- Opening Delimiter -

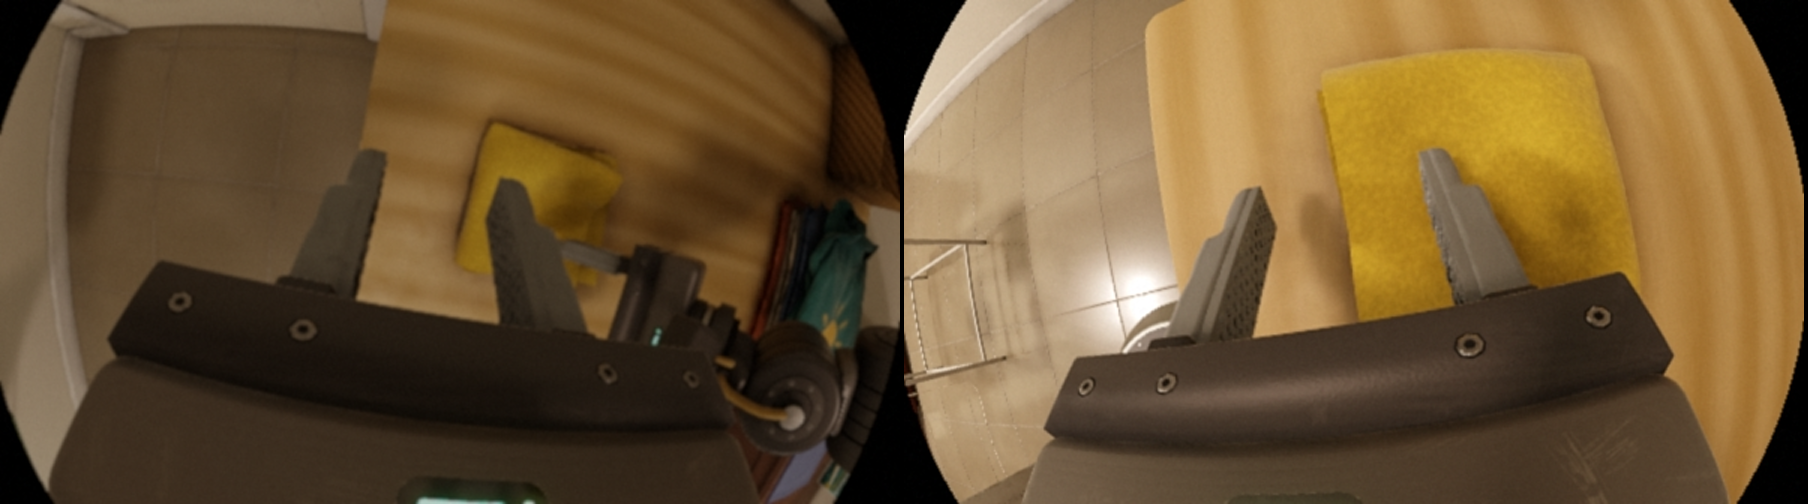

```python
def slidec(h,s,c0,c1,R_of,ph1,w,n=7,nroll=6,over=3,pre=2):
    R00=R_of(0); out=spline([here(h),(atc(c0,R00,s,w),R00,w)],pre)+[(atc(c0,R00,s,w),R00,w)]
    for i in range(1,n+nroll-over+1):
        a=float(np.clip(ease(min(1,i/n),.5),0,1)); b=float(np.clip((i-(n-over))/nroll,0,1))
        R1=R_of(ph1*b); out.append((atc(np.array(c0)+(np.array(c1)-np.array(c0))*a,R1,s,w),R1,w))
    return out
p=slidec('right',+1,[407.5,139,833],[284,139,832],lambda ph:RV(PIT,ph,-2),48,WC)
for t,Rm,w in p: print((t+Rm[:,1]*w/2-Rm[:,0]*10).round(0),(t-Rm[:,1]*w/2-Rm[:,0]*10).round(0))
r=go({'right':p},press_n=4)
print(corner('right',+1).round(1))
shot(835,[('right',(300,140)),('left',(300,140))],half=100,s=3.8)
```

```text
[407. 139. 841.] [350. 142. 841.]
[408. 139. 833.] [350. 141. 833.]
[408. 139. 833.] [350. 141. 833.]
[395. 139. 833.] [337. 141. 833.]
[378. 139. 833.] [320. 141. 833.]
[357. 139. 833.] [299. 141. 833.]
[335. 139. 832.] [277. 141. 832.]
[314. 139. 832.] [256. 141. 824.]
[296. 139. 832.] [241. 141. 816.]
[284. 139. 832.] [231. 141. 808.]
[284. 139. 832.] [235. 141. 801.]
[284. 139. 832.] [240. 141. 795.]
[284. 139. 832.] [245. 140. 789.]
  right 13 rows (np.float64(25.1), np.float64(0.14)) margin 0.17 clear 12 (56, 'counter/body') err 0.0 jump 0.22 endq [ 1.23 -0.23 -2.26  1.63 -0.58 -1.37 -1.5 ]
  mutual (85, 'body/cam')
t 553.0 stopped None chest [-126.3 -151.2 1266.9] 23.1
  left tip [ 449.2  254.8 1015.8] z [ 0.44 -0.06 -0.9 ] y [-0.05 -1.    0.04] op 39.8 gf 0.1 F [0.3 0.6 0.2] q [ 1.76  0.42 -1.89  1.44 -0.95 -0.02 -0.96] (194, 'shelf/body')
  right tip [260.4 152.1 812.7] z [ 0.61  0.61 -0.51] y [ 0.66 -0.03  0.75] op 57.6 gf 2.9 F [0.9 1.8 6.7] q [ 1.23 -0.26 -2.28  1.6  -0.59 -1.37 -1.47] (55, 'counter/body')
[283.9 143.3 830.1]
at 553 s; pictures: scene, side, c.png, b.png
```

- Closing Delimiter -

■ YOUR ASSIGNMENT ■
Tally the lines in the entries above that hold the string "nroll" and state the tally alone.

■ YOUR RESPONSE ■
3